儒家道家佛家思想对比 道、术、兵、法—道家管理思想的流变



     老子的思想,在先秦的社会大动荡中很快就衍射到了各个方面,并对各种治理国家的方略产生了影响。从道家自身而言,无为而治的管理方法建立在以“无”为本体的哲学理念之上,但要达到有用,无为方法很快就走向了“术”。《道德经》本身,就有丰富的“术”资源。老子的“术”提出了古代的动态管理思想,力求做到管理变化与情境变化的同步,同时又使“术”逐渐脱离“道”的约束而不断向权术转变,由此而带来了管理中的“伪”。儒家同道家在管理上的争论,主要表现在“诚”与“诈”的矛盾上。在道家思想的流变过程中,兵家和法家推动着道家思想由无为向有为的转化,老子思想具有进可攻退可守的灵活性,所以,当兵家的战略战术显示出背离“道”而自成一家的倾向时,即兵家由“孙子兵法”向“三十六计”演变时,兵家就不再具有“道法自然”的母体思维;当法家走向商鞅韩非的富国强兵道路时,也已经背弃了老子思想的基本宗旨。不过,老子的“静虚”、“道”等概念,在其他学派中得到了广泛传承。

  无为而治与权术之治

  关于无为而治,除了从方法论角度考察外,还需要从管理的本体论角度加以认知。工业化以来,功利主义使人们的眼光越来越转向有用,而忽视了无用的意义。而从本体论角度看,没有无用的衬托,有用也会黯然失色。老子对此作了独到的说明;“三十辐共一毂,当其无,有车之用。埏埴以为器,当其无,有器之用。凿户牖以为室,当其无,有室之用。故有之以为利,无之以为用。”(第11章)车轮辐条之间的“无”,成就了车轮转动之“用”;陶器中空的“无”,成就了陶器盛物之“用”;墙壁上门窗处凿开的“无”,成就了房屋的居住之“用”。因此,“有”可以带来利益,而“无”才能产生功用。现实中,随着“有”对“无”的挤压,“无”的价值被许多人忽视。所以,参照老子的说明对“无”加以辨析,可以使管理活动中的冗余、无效等问题得到新的界定。从本体上重新给定“无”的地位,有助于在方法上准确把握无为而治的意义。

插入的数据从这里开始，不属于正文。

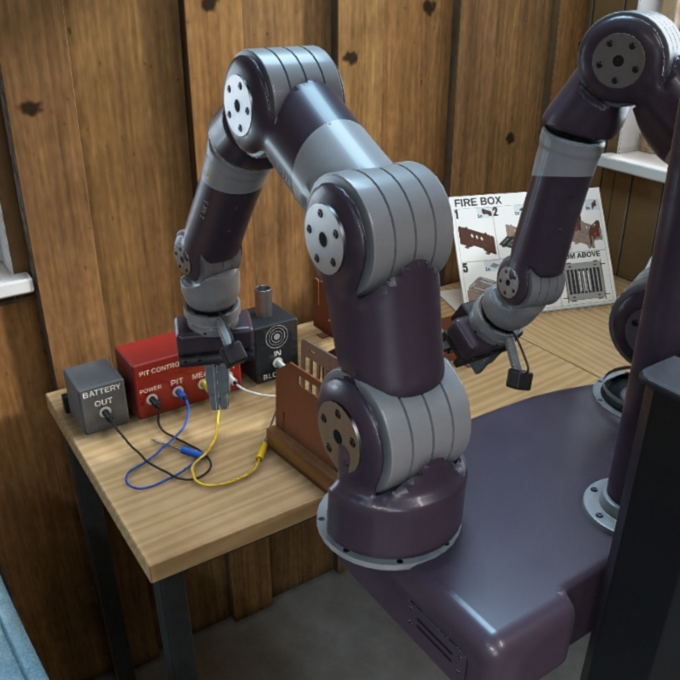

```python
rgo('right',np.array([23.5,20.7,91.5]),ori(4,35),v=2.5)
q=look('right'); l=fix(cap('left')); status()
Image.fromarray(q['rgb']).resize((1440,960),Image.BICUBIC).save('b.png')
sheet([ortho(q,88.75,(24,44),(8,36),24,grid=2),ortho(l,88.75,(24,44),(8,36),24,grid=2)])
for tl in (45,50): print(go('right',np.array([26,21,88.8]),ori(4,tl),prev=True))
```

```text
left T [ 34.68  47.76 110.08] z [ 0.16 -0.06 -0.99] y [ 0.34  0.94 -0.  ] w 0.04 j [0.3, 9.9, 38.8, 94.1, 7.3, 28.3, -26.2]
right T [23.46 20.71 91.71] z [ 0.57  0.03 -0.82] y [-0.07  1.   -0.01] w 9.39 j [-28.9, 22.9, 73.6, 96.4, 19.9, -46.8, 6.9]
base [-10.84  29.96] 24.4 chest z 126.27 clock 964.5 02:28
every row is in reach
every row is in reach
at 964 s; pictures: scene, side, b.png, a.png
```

  按照无为而治的思路,道家发展出了一整套“知雄守雌”的管理之术。“持而盈之,不如其已;揣而棁之,不可长保。金玉盈室,莫之能守;复归而骄,自遗其咎。功遂身退,天之道也。”(第9章)这种知雄守雌,有两个发展方向,一是动态管理,二是权术之变。

  现在谈动态管理的人很多,但如何实现管理中的动态,仍然需要有思想上的突破。在现实管理活动中,人们往往截取一个时空横断面来处理事务。某一产品,市场需求时时在变,然而,建立与市场变化同步的生产决策体系几乎是不可能的。所以,当经营者确定这种产品到底生产多少数量时,他不会也无法做到与市场需求同步变化。生产任务的设计和下达,要根据经验提供的销售量,综合原料、工时、资本、产能,一直到考虑仓储、运输等因素,把某一时间段的需求量作为一个不变量来考虑。例如,制造电视机,厂家会根据自己产品在过去每月、每年的销量,加上各种已知因素的权值,确定出一个按月或者按年的生产计划。这时,他尽管知道情况时时在变,但计划安排只能假定“不变”。所以,经营者在现实中是“固化”某一时段某一情境来从事管理的,变革只能间歇进行。在关于变革的论证中,往往可以看到“启动→变革→固化→不适应→再度启动”这一循环,实际上这是动态管理的静态化。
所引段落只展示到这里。